14 de junho de 2010

A Ela

Mandem-lhe este recado de tamanha urgência.
Digam-lhe que não irei, que hoje não irei
Que já não me é possível ir
Apesar de muito querer.
Que é grande meu penar,
mas hoje não posso ir.
Que hoje não a verei.
Que me é impossível lá chegar.
Digam a ela que hoje eu não posso ir.

Digam-lhe que há crianças morrendo de fome no caminho até ela.
E mulheres que choram os maridos que foram para a guerra.
E certos jovens apaixonados que foram abandonados
acometidos de amores impossíveis,
desencantados.

Digam a ela que existem milhares a consolar
e que com tanta tristeza eu não posso ir lá
Hoje não posso ir lá.
Hoje não posso ir lá.

Digam a ela que existem milhões de cadáveres a enterrar
e certas estrelas que insistem em se apagar
que existem muros pixados a limpar
e balas que foram perdidas que tenho que encontrar
antes que encontrem um outro antes de mim.

Digam que choro amargamente
por este dia único em que sentei aqui
e lamentei ser impossível ir encontrá-la.
Pois o céu está cinza da poeira das fornalhas
das vidas que se queimam em holocaustos suicídicos.

Digam a ela que tenho que ficar a postos
pronto para amar e socorrer e abrir os cárceres de mentes
voltado para todos os caminhos
onde quer que se precise
onde quer que se suspire
onde quer que haja dor,
onde quer que se morra
seja de ódio ou de amor.

Digam a ela que estou enxugando a poça de sangue da praça
com a roupa que eu acabara de alvejar
que já não tenho mais vestes limpas
mesmo que hoje eu pudesse ir com ela me encontrar.

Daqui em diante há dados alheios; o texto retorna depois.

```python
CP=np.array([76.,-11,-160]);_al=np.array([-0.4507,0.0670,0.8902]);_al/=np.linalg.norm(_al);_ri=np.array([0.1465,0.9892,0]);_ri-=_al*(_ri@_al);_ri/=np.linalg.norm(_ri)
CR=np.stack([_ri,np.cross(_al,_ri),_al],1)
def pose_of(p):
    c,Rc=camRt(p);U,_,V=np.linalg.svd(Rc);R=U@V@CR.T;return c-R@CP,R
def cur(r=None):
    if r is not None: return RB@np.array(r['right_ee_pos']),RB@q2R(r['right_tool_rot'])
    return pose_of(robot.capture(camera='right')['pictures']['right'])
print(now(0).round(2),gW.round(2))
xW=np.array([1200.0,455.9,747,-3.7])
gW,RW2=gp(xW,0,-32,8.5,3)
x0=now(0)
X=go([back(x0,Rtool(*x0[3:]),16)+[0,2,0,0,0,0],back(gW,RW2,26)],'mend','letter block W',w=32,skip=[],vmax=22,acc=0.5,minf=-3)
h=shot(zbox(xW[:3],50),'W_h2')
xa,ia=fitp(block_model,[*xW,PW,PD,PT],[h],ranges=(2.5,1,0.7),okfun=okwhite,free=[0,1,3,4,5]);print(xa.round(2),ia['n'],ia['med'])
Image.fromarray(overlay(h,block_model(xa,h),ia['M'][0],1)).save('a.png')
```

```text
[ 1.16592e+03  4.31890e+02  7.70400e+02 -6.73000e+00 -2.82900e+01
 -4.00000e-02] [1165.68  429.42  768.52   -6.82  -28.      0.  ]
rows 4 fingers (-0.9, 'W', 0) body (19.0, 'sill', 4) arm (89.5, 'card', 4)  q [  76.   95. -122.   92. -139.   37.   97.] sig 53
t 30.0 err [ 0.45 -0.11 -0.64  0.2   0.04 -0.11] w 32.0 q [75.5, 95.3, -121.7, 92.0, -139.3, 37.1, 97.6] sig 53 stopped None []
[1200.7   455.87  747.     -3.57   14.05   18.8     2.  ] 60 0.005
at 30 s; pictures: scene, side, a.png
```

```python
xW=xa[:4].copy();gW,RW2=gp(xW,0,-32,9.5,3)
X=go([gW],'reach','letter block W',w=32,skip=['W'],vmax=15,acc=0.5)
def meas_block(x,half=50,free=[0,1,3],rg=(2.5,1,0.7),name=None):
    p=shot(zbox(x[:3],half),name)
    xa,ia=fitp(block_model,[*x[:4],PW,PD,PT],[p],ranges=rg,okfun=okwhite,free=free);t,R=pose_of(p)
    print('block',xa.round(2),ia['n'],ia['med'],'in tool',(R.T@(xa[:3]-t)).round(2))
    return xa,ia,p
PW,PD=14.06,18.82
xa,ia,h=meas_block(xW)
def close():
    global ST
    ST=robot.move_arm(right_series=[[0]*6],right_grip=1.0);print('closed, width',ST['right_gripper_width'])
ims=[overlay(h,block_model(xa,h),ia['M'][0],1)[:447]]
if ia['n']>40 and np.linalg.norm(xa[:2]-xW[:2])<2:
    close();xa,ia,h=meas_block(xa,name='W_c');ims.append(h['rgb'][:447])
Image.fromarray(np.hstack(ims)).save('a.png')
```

Falem a ela, não a deixem me esperando
digam que o herói está preso,
e os acordes da canção foram roubados,
e os sinos de alegria foram desmontados
que já não há quem possa tocá-los.

Digam-lhe que meu dever é grande
que há fome e mentira
e desgraça e genocídio
espalhados em todos os lugares
e eu não posso cruzar os braços,
não posso ficar parado.
Sei que ela entederá que não posso ficar.

Por isso peçam-lhe paciência
peçam-lhe que não me esqueça
digam-lhe que volto logo que possível
aos seus braços
onde me sinto em paz.

Mas que agora não posso
mas que agora não devo
que hoje não a encontrarei
nos becos e ruas e vielas de costume
nas horas de lua alta
sob o canto de violões sem corda
e vozes embargadas.

Digam que sinto saudades,
que meu coração é só dela
que nunca a traí
nem jamais tive outra em meus pensamentos
ou em meu leito.
Que almejo por revê-la
tão logo quanto seja possível.
Digam a ela que carrego o peso do mundo nas costas
e honro o nome que ela me deu
e os ensinamentos que me prestou.

Digam a poesia que volto logo.
Mas que hoje é impossível.
Hoje não posso.
Que é grande meu penar,
mas hoje não posso ir.
Que hoje não a verei.
Que me é impossível lá chegar.
Digam a ela que hoje eu não posso ir.


*Uma homenagem a Drummond, num dia que temo possuir aquele mesmo sentimento do mundo.